The number of cells of α-GalCer/DC administered was changed, and the influence of the change in number on the expression levels of genes in the myocardium was evaluated. FIG. 30 is a graph showing the expression level of each gene 4 days after administration of α-GalCer/DC to Balb/c mice (each n=5). Rps18 was used as an intrinsic control.

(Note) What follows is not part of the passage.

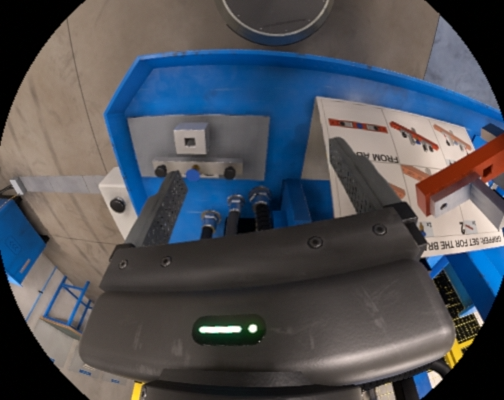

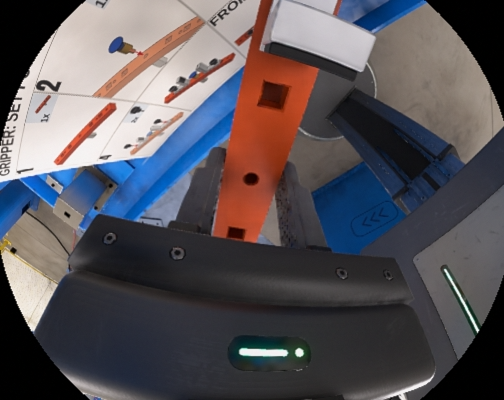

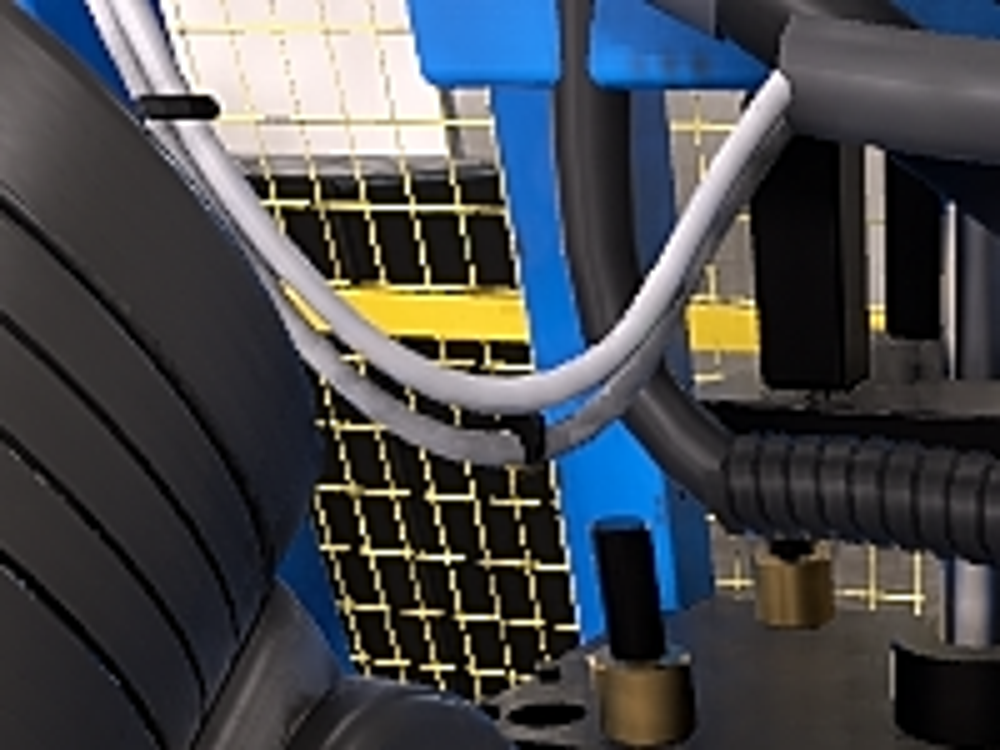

When α-GalCer/DC was administered, the expression levels of cytokine genes (Vα14Jα18 (invariant TCR), Ifng, IL4, IL10) in the myocardium were increased depending on the number of administered cells.

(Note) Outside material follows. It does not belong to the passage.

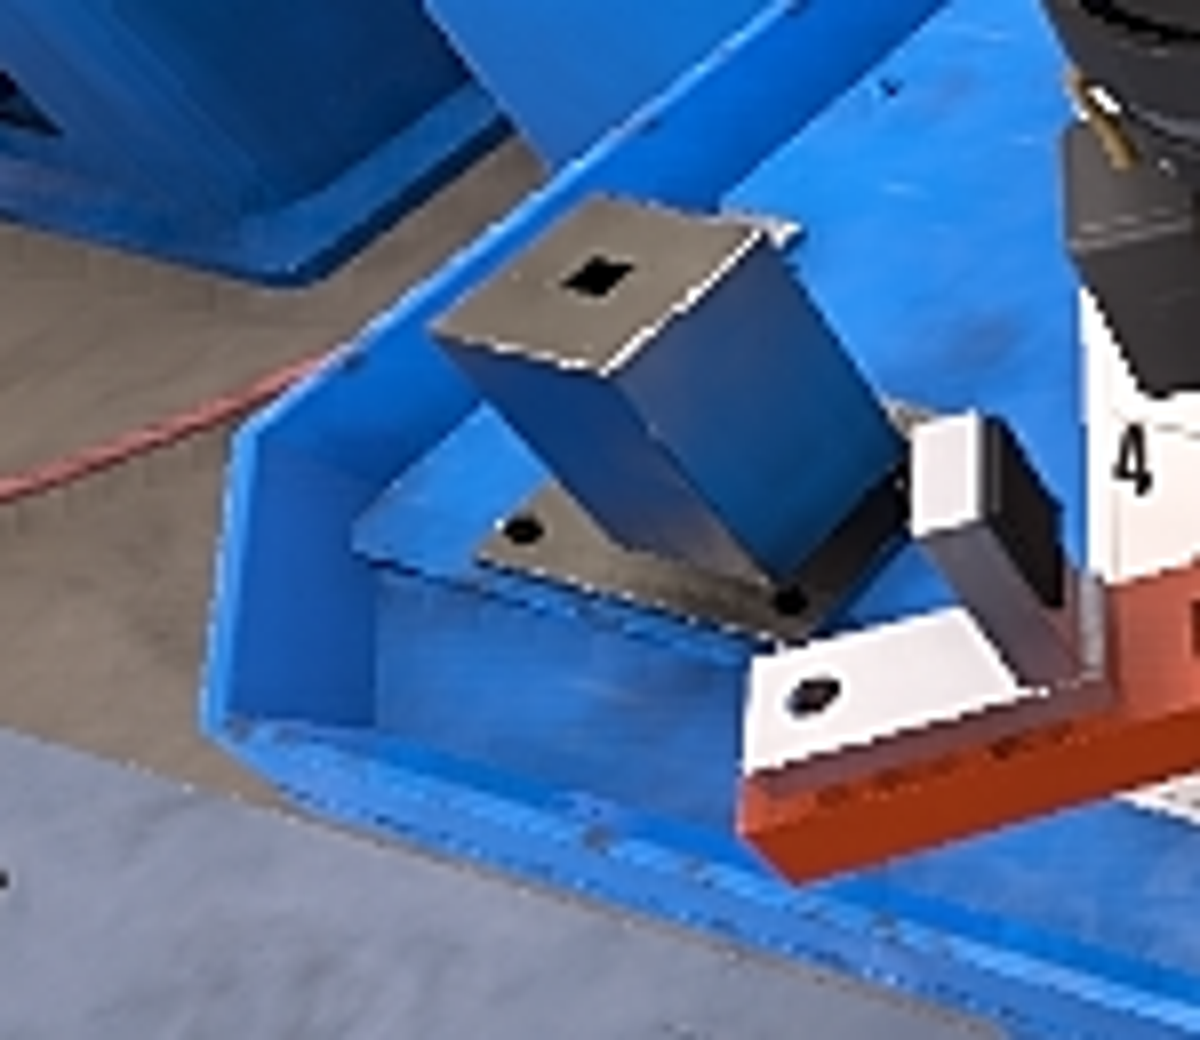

FIG. 31(a) is a western blot showing the expression levels of proteins (pStat1l, Stat1, pStat6, and Stat6) in the myocardium (n=3 to 8). pStat1 and pStat6 each indicates phosphorylated Stat1 and phosphorylated. Stat6. GAPDH was used as an intrinsic control. FIG. 31(b) is a graph quantifying the results of FIG. 31(a). As the number of cells of α-GalCer/DC administered was increased, the expression level of Stat1 and the phosphorylation of Stat1 were increased, and the phosphorylation of Stat6 was also promoted. In the graph, * represents P<0.05, and ** represents P<0.01.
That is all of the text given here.